Reuters new architectureenables access to the information in a distribution node through an API suite, much in the same way that the .NET Framework offers access to the functionality provided by the Microsoft Windows® operating system and the other products in Windows Server System. Because the Reuters APIs and the Framework can both be accessed using the Microsoft Visual Studio® .NET development system and the C# programming language, developers can rapidly build solutions that take the rich data provided by Reuters and extend that information to end users through whichever type of solution best meets a company’s business needs: traditional websites, rich desktop solutions, or mobile solutions—even Web services that expose the data for programmatic access by other systems. Regardless of how customers want to use Reuters data, with Reuters new architecture and Windows Server System they can build their solutions with a single programming framework and tool-set and can manage those solutions with a common, broadly available skill-set.

One application development-related feature that Parsons expects to be especially useful is the Multilingual User Interface (MUI) capability built into Windows Server 2003. With the MUI, Reuters can offer localized user interfaces for presentation-oriented products in all geographies where it does business and can avoid the time or expense of having to create a unique localized version for each region. “As a global company, the multilingual support in Windows Server 2003 is very important to us,” Parsons says. “Customers value products that support their language conventions and culture, and Windows Server 2003 makes it easy for us to deliver that support.”

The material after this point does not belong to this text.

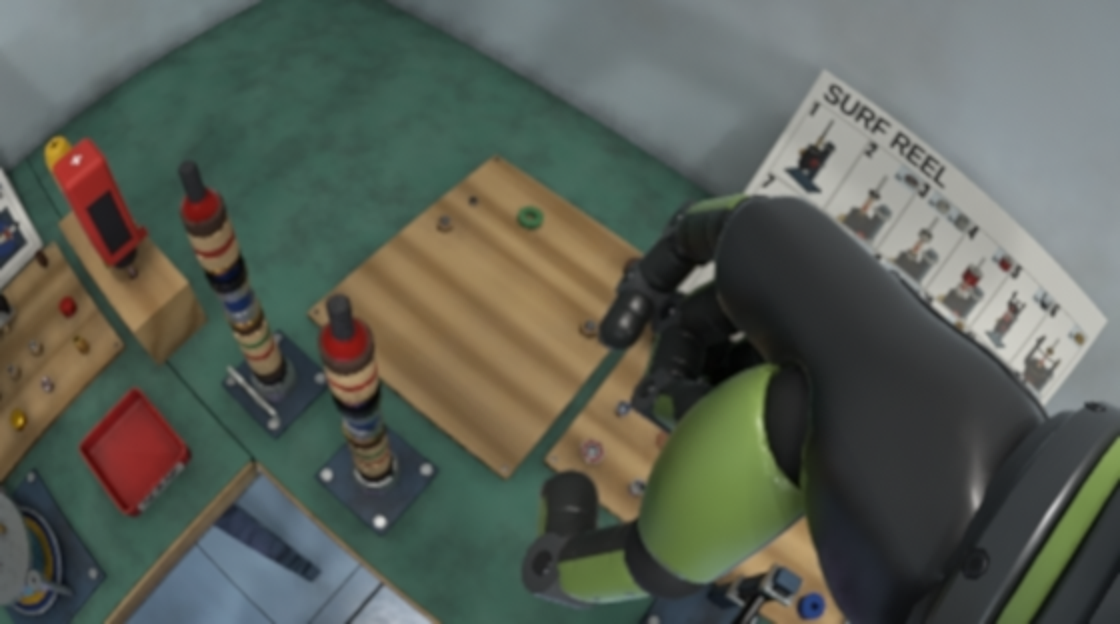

Platform for Total Solutions

Although Windows Server 2003 with IIS 6.0 provides much of the core functionality required to deliver Reuters data, integrate with other systems, and present the combined data to end users, Reuters realizes that its customers often need additional infrastructure-level and application-level capabilities to build complete solutions.

To address those needs, Reuters extended its lightweight architecture with the capabilities provided by other products and technologies in Windows Server System. For example, in addition to integrating with Reuters Data Access Control System (DACS), the architecture can use the Active Directory® directory service in Windows Server 2003 to facilitate the secure authentication and authorization of end users. Another value-added server running Microsoft Exchange 2000 Server adds the ability to easily manage and store user preferences or other customer information, such as portfolio data. When a customer already has those products in its infrastructure, the new architecture seamlessly integrates with them to deliver capabilities such as single sign-on across the enterprise.

Evjen emphasizes customers’ ability to extend solutions on their own. “Customers can use any of the Windows Server System products to extend the functionality of solutions that are built on the new architecture,” says Evjen. “And the more customers can do with Reuters information, the more value it provides. With the wealth of capabilities provided by Windows Server System, our customers can extend their solutions in seemingly endless ways. Moreover, they can rest comfortably knowing that all solution components are built and run on a common technology foundation, integrate well with each other, and can be managed with a single skill-set that most businesses already have in-house. Windows Server System is a comprehensive platform that can be used to deliver end-to-end solutions, with a level of ease and simplicity that eliminates the need for a systems integrator.”